Oltre alla suesposta procedura della negoziazione assistita, è stata introdotta anche una disciplina complementare che consente di separarsi o divorziare anche al cospetto del sindaco e con l’assistenza (facoltativa) di un legale. Per la conferma di tale accordo è però necessario che il sindaco riconvochi le parti dopo trenta giorni dalla prima firma. Se uno dei due o tutte e due i coniugi non si presentano, l'accordo del mese precedente salta.

Dati statistici alla mano, nel 2012 le separazioni nel nostro Paese sono state poco più di 88 mila, e i divorzi poco più di 51 mila, in tendenza al calo rispetto agli anni precedenti. E forse questo a causa della crisi economica e dell'aumento vertiginoso delle convivenze “more uxorio”.

Infine, una curiosità. il divorzio “breve” sarebbe stato chiamato “lampo”, se il Senato qualche giorno fa non avesse deciso di stralciare dall’art. 1 della legge la previsione secondo cui il divorzio “lampo” avrebbe potuto essere chiesto anche in assenza di un periodo di separazione, da entrambi i coniugi con ricorso congiunto all'autorità giudiziaria, a patto che non fossero coinvolti figli minori, figli maggiorenni incapaci o portatori di handicap grave o minori di 26 anni, ma economicamente non autosufficienti.

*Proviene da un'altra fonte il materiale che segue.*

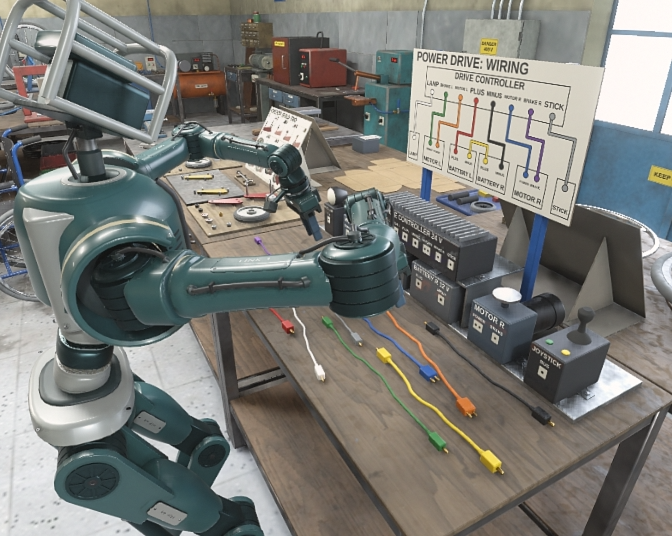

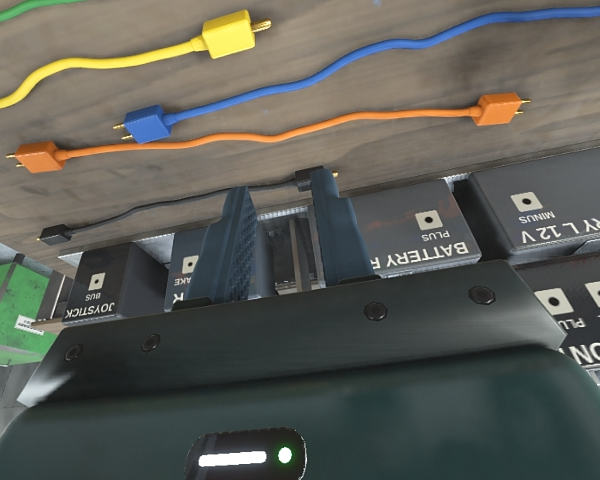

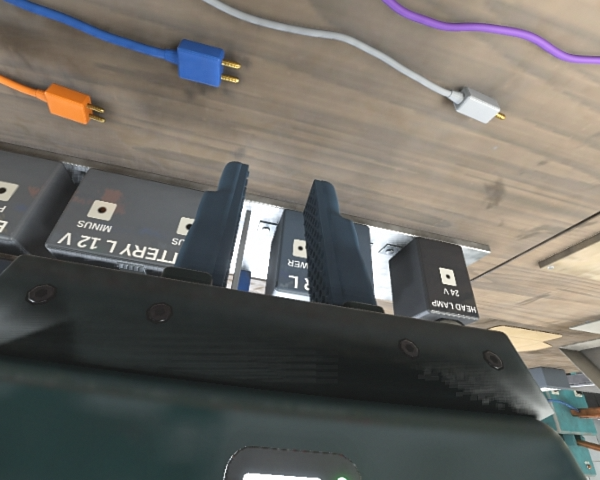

E ora? Tempo fa il giurista Francesco D’Agostino scriveva sul quotidiano Avvenire un articolo piuttosto profetico in tal senso e dal titolo fortemente emblematico “Nell'agonia del matrimonio la crisi delle società occidentali”. E concludeva la sua lucida disamina della crisi dell’istituto matrimoniale in tutte le società occidentali con queste parole: “Lo smarrimento dei giuristi (…) è impressionante. Lo dimostrano i deboli dibattiti italiani sul divorzio breve, nei quali la voce dei giuristi si è sentita poco. L'individualismo che caratterizza le società secolarizzate consente che si dia al matrimonio un rilievo residuale… Ma possono avere un futuro le società ‘dematrimonializzate’? Certamente no. Ma un’eventuale ‘rimatrimonializzazione’ delle società occidentali richiede che tutto l'istituto del matrimonio vada profondamente ripensato e preso sul serio. Ossessionati come siamo dai problemi dell'economia sembra che non siamo più capaci di percepire come alla base dell’economia stia la famiglia e alla base della famiglia stia il matrimonio e la sua capacità di durare. Quella del matrimonio è una questione antropologica, prima che confessionale”.